Depenalizzazione consumo droghe. La svolta dell'Amministrazione Obama
Gil Kerlikowske, direttore dell'Office of National Drug Control Policy (ONDCP) ha sostenuto ieri a Washington la necessita' di cambiare strategia per combattere il problema delle droghe in Usa. Kerlikowske, durante la presentazione del Programma di detenzione per l'Abuso di sostanze 2012, ha sostenuto che e' necessario smettere con la cultura della guerra contro le droghe (war on drugs), muovendosi verso una prospettiva che dia prevalenza alla salute pubblica piuttosto che alla sicurezza, privilegiando prevenzione e trattamenti. Con questa trasformazione, l'Amministrazione Obama e' favorevole alla depenalizzazione per ridurre il preoccupante numero di detenuti per delitti minori relazionati con il consumo di stupefacenti, ma non e' favorevole alla legalizzazione.“E' ora di cambiare slogan, non possiamo circoscrivere la lotta contro le droghe ad una guerra”, ha spiegato Kerlikowske. Lo zar antidroga del presidente Barack Obama ha perorato l'adozione di alternative legali e giudiziarie che facciano terminare il circolo vizioso che criminalizza l'uso di droghe portando in carcere i consumatori. “Niente di buono può venire fuori quando tutto quello che puoi fare con un ragazzo che viene preso con la marijuana è processarlo per il possesso“.

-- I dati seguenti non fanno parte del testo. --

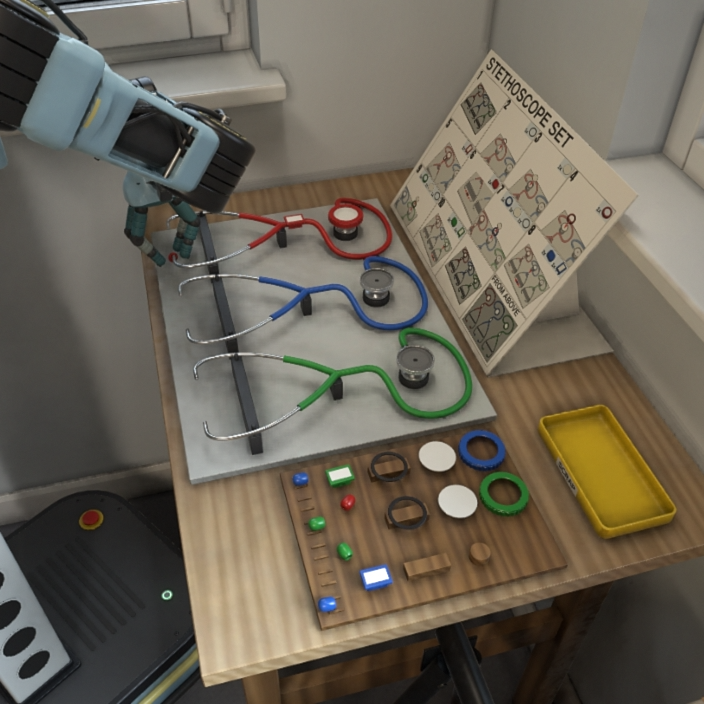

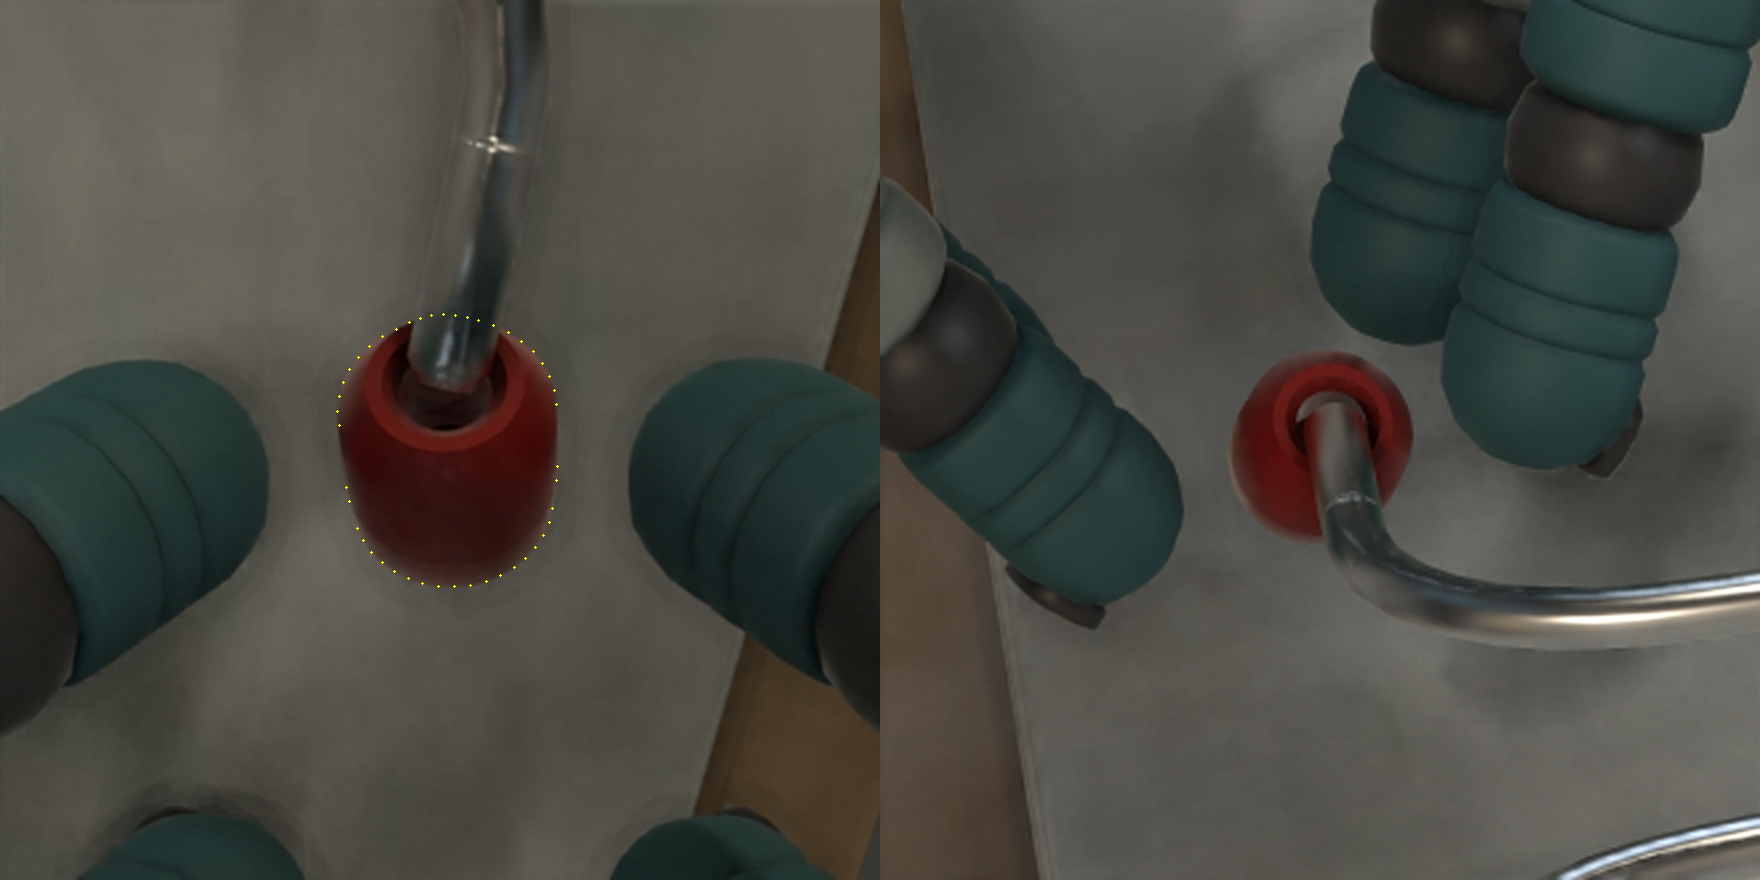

Tra i 2,2 milioni di detenuti in Usa, poco piu' della meta' e' in prigione per reati relazionati con le droghe, cosi' come fa sapere il censimento 2010. “Piu' della meta' dei delinquenti per crimini non relazionati alle droghe risultano positivi ai test antidroga, e questo significa che ci sono nuove spese per il consumo, e questo e' un problema”. Kerlikowske auspica una riforma dei codici penali in modo tale che non criminalizzino il consumo, perche' siano stabilite pene alternative alla detenzione e perche' si incentivino trattamenti di riabilitazione.
In questa linea, l'ultimo piano antidroga della Casa Bianca che Kerlikowske ha presentato da un mese, prevede l'incremento dei tribunali delle droghe, che trattino casi di reati minori relazionati con gli stupefacenti e in cui si sentenzi privilegiando trattamenti e riabilitazioni. In Usa ci sono circa 2.500 tribunali delle droghe, ma solo il 3% di questo tipo di processi si tiene presso di loro. Il piano di Obama prevede anche la scarcerazione di detenuti non pericolosi per avviarli in programmi di riabilitazione. Tra la popolazione detenuta, il 53% soffre di problemi di dipendenza ma meno del 15% riceve trattamenti in merito. Kerlikowske ha sottolineato l'importanza della prevenzione e dei trattamenti per la disintossicazione, previsti nella riforma sanitaria del presidente. “L'uguaglianza per l'accesso ai programmi di riabilitazione e' una priorita' per questa Amministrazione”.
Essendo pero' contrari alla legalizzazione, Kerlikowske ha sottolineato che l'Amministrazione non appoggia le iniziative degli Stati del Colorado e di Washington che hanno regolamentato, in determinate quantita', vendita, produzione e consumo di marijuana.